No importa si tienes las emociones bajo control o las finanzas en orden. Si para llegar ahí tuviste que cruzar límites que, en el fondo, sabes que no querías cruzar, algo se rompe por dentro. Y aunque desde afuera todo parezca ir bien, eso se nota. Tarde o temprano se siente.
La inteligencia moral tiene que ver con la coherencia. Con vivir en paz con uno mismo. Con no tener que justificarte todo el tiempo ni tragarte cosas que sabes que no están bien solo porque “así es como funciona”. No se trata de andar de santos ni de creerse mejor que nadie. Se trata de escucharte. De saber dónde está tu línea y no venderla por nada.
No siempre es fácil. Vivimos rodeados de ruido, de opiniones, de presiones. Y muchas veces lo más cómodo es mirar para otro lado. Pero cada vez que elegimos lo fácil en lugar de lo correcto, aunque sea una tontería, vamos perdiendo un poco de esa brújula interna. Y sin eso, es muy fácil perderse.
La inteligencia moral no te asegura una vida perfecta, ni mucho menos. Pero sí te da algo que vale muchísimo: poder dormir tranquilo. Saber que hiciste lo que creías que estaba bien, aunque te haya costado. Sentir que tus decisiones tienen sentido, incluso si no todos las entienden.
A veces pensamos que el bienestar depende de que todo esté bien afuera. Pero la verdad es que ese bienestar profundo, el que no se tambalea con cada problema, viene de adentro. De vivir con sentido. De actuar en sintonía con lo que uno cree.

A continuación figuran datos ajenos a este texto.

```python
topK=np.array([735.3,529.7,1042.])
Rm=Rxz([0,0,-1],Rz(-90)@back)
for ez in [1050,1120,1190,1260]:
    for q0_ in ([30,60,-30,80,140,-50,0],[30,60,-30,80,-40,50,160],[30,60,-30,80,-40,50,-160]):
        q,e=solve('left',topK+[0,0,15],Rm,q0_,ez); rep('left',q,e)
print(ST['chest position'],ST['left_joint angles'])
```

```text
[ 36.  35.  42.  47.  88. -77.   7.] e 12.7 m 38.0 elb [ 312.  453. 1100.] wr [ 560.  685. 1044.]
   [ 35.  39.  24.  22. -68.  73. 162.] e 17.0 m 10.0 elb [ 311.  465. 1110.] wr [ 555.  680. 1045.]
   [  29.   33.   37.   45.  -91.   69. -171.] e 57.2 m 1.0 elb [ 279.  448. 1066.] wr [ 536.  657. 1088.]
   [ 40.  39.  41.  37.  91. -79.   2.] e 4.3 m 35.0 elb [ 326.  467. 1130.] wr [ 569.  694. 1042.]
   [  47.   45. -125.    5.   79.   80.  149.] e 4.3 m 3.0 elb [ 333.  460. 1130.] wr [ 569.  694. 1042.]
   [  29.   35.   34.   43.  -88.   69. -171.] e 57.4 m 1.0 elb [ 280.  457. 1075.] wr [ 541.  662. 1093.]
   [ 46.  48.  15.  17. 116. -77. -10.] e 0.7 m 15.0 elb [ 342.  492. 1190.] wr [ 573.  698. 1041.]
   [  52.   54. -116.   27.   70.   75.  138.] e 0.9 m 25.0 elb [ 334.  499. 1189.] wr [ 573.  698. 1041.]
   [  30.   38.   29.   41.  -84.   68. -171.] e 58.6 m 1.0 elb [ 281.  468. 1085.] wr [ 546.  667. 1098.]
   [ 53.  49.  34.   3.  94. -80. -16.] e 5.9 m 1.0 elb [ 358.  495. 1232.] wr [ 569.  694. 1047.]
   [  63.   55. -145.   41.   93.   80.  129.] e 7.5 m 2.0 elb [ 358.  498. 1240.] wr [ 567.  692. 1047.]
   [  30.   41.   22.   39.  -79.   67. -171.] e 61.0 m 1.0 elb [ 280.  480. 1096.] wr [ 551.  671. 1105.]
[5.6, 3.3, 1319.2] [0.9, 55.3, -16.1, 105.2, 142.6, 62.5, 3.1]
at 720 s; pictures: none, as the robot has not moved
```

Capaz por eso no se habla tanto de esto. Porque no se puede mostrar. No se puede medir. No se puede fingir. Pero justamente por eso es tan importante.
Puedes tener todo lo demás en orden. Pero si no tienes paz contigo mismo, eso se nota. Y se siente. Por eso, para mí, la inteligencia moral no es un lujo ni una idea filosófica. Es una necesidad. Es lo que marca la diferencia entre estar bien y sentirse bien.
Si nos enfocamos en cumplir con el pago de los impuestos que nos corresponde y en ser vigilantes para que no haya desvío de fondos hacia hechos de corrupción —aplicando nosotros mismos y en nuestro entorno inteligencia moral—, podremos construir entre todos un mundo mejor y sancionar con propiedad a quienes desvían los recursos del Estado hacia el lucro personal.
Aplicar con el ejemplo la inteligencia moral es, al final del día, lo que más importa. Comencemos nosotros mismos el cambio.